En el combate, las barristas no ven al otro (varón, adulto, institución) como un sujeto
al que deben someterse, sino al que pueden enfrentar; para las jóvenes, el combate
representa la oportunidad de concebirse, en el territorio y en el cuerpo, como fuertes,
seguras, valientes:
En el primer combate sí me dio miedo, porque era nueva y no sabía qué onda, pero
como que te da coraje que lleguen unas personas y te quieran pegar, agarras fuerza, no
sabes ni qué onda, y le entras. No se pueden meter con tu equipo, con tus amigos, con
las personas que aprecias; si a alguien que aprecias ves que le están pegando, no lo vas
a permitir. Si ves que alguien está en peligro y piensas, “son ellos o somos nosotros”,
no te da miedo y le entras con lo que tengas (Fanny).

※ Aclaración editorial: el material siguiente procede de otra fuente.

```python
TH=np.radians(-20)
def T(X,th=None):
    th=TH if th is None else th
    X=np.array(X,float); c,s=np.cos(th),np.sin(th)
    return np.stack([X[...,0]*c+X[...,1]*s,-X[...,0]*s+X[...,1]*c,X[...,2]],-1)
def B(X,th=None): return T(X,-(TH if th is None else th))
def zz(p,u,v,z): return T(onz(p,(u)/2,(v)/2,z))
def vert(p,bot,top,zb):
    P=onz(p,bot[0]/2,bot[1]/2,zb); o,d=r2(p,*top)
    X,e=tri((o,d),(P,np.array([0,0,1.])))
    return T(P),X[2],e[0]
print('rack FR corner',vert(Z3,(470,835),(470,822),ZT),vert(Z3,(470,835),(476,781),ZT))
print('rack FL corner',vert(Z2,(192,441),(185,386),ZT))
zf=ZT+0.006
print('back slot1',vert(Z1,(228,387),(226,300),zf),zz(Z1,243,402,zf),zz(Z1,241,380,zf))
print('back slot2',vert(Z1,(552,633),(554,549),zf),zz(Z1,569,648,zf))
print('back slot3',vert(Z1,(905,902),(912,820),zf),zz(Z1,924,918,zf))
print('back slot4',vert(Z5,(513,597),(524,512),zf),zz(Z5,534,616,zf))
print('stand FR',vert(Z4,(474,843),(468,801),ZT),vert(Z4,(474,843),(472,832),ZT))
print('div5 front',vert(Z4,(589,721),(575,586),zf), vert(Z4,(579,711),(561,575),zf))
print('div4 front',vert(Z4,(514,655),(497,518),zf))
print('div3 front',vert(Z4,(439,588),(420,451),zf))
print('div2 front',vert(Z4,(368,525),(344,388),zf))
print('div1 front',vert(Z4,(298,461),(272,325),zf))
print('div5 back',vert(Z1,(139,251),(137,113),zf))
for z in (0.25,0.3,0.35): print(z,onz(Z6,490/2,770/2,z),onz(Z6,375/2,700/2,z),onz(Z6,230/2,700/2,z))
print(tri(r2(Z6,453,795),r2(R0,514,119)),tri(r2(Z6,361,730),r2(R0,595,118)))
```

Entonces, si bien los enfrentamientos violentos pasan por un sentido colectivo (son
ellos o somos nosotros), también ponen a disposición de las mujeres la ejecución de
la violencia como demostración de poder. No obstante, no todas las barristas están
dispuestas al combate, aunque su rechazo no pasa por una crítica a los mandatos
de género, sino al conflicto violento:
No soy mucho de generar la violencia, me ha tocado ver bastantes pero no provocarlos.
Creo que cada integrante de cada barra está por su gusto y por su responsabilidad, los que
vienen aquí hay que respetarlos, así como cuando uno va y pide que nos respeten (Vane).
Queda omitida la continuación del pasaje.